Generativity The question of the re-appropriation of the media is central to many filmic practices in the fields of art. This may be the case for Jacques Perconte, who is also the author of the rushes that he usually captures in nature and in the form of sequence shots, by walking, by car, train or boat, camera in hand. This is how he seizes light outdoors to rework it in his studio. As he said to Violaine Boutet de Monvel:
“The scenarios of my films are dictated by the geography of the landscapes, as well as the story that unfolds during their perception. In a way, they are walks. The narration settles in the transformations the image suffers. First and a priori naturalist, it emphasizes the landscape, its plasticity, and then it becomes less objective, maybe more impressionist. Light draws, colour magnifies, matter prevails, and finally the landscape slowly becomes abstract.
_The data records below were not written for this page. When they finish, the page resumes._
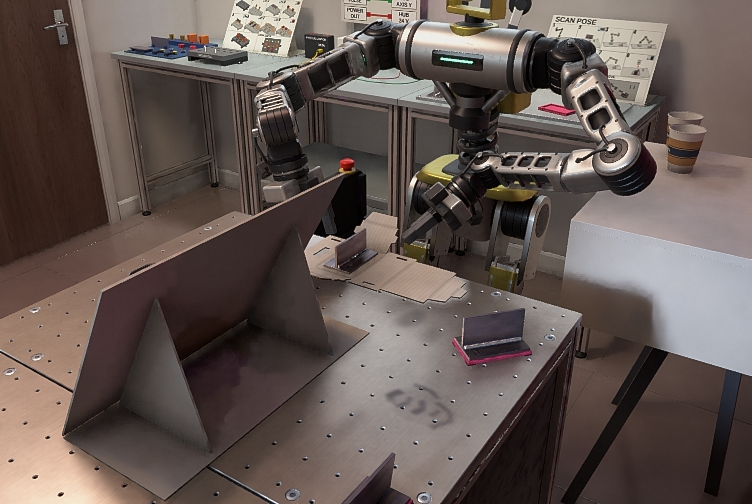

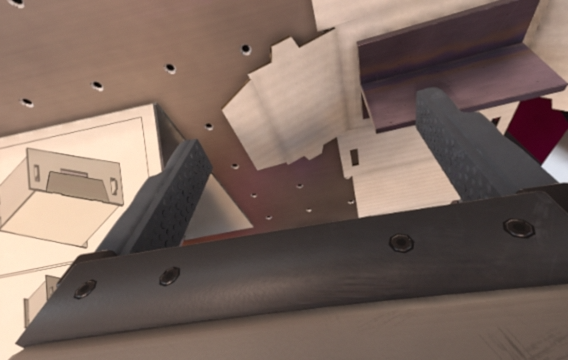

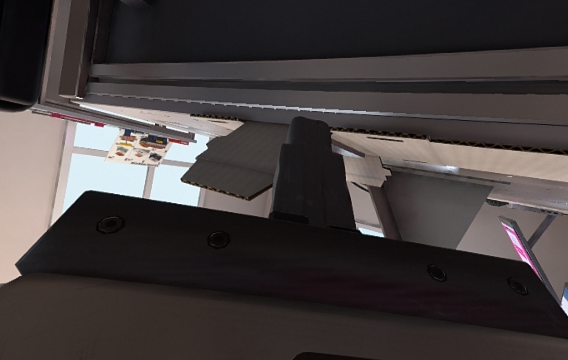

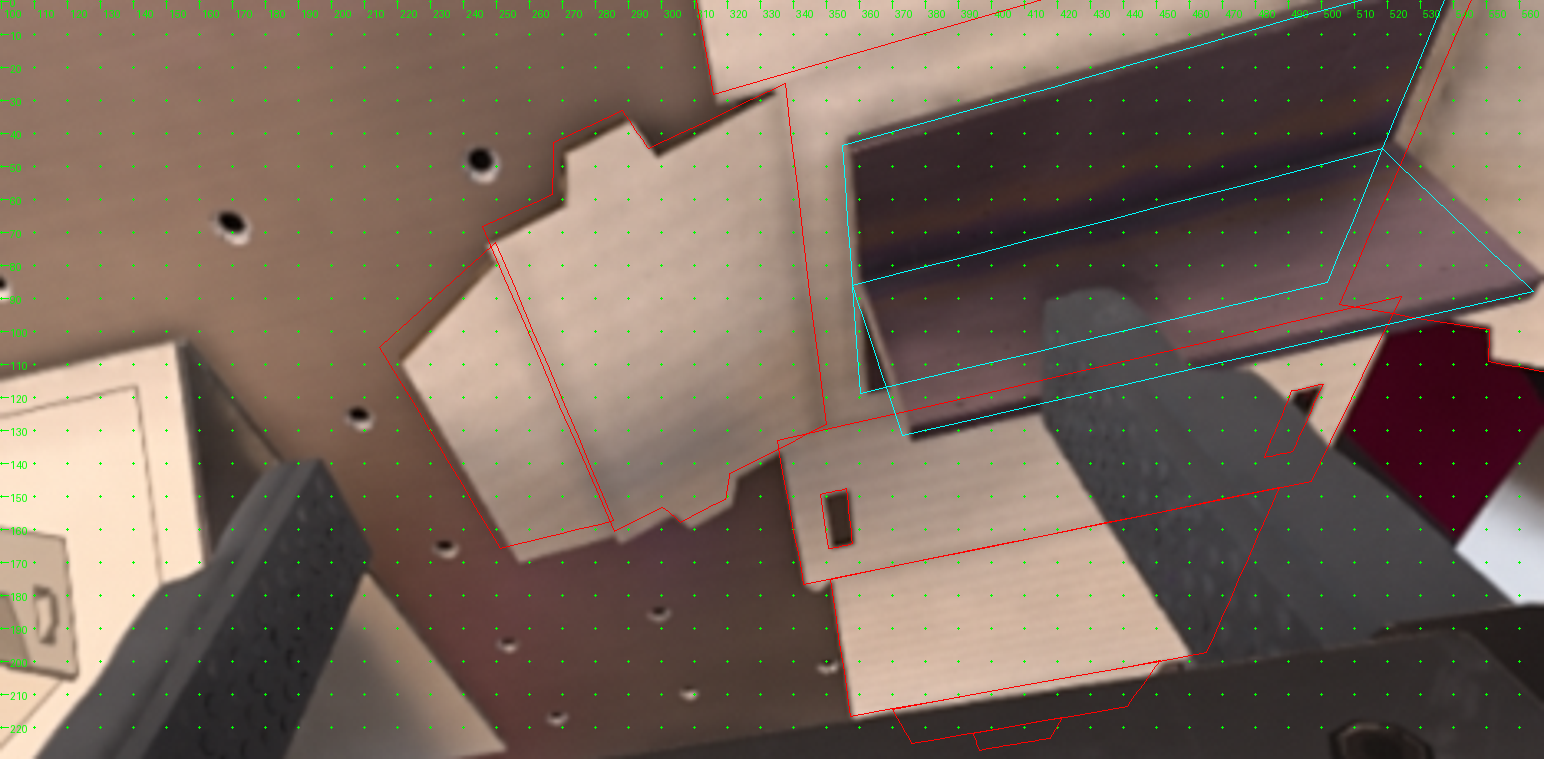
Familiar at first, it becomes an expressive and mental space.” [14]
Generativty
These “transformations in which the image suffers” are intimately linked to the operations that the artist performs in his studio by voluntarily altering the encoding of the previously captured video sequences. His method is experimental, for a cinema that is just as much. He proceeds by small corrections of code that echo the accumulation of layers in painting. And it is then that “matter prevails” in the space of the exhibition, when the artist has to accept a form of letting go. The duration of the work is infinite and there is not an approximation, in the image, that will be repeated at any time. This is the generative part of his work, in this endless accomplishment programmed without any kind of repetition.
There is, when these landscapes become “little by little abstract”, something that is of the order of viscosity in painting. Especially when the artist interrupts the process of recreating his works to obtain prints as he did in 2014 during the creation of the series Alpi. All the particles of his images come from the “geography of the landscapes”, but it seems that they have intermingled with one another during the process of their transformation. The code, which describes them perfectly, has been altered without them nevertheless being accidents, the term approximation being more adapted here. It is a form of approximation that is inherent in the random processing of large amounts of data. The main interest of generative works often lies in their non-predictability. This is the case of the work of Jacques Perconte who only establishes rules by altering algorithms so as to be surprised by the half filmic, half pictorial material that emerges from them. And it is by injecting error into the computer code of his works that he succeeds in doing so, responding to the question posed by Norbert Hillaire: “Is there still a place for the incalculable part in a work of art?” [15] In a period of time, which is that of the spectator, Jacques Perconte problematizes the passage from the landscape to the abstract as many painters have done in the past, certain Impressionist works being in the exact middle between these two types of representation. And it is with the “incalculable part”, preserved by systems of image processing that are being ever more perfected, that it succeeds.
[...]
Video Mapping
In the art world as well as in the world of innovation, which are domains that often inter-connect, it takes a long time to finally identify practices or uses. Thus, the filmic practice of Jacques Perconte ended up being named datamoshing, and Tony Oursler used the technique of video mapping in the 1990s, long before it spread under that name.
--
14_ Violaine BOUTET DE MONVEL, “Jacques Perconte, the Digital Image and the sublime”, in Digitalarti, N°2, Paris, 2013, p. 26.
15_ Norbert HILLAIRE, “L’art à l’âge du numérique”, in Art Press 2, N°29, 2013, p. 9.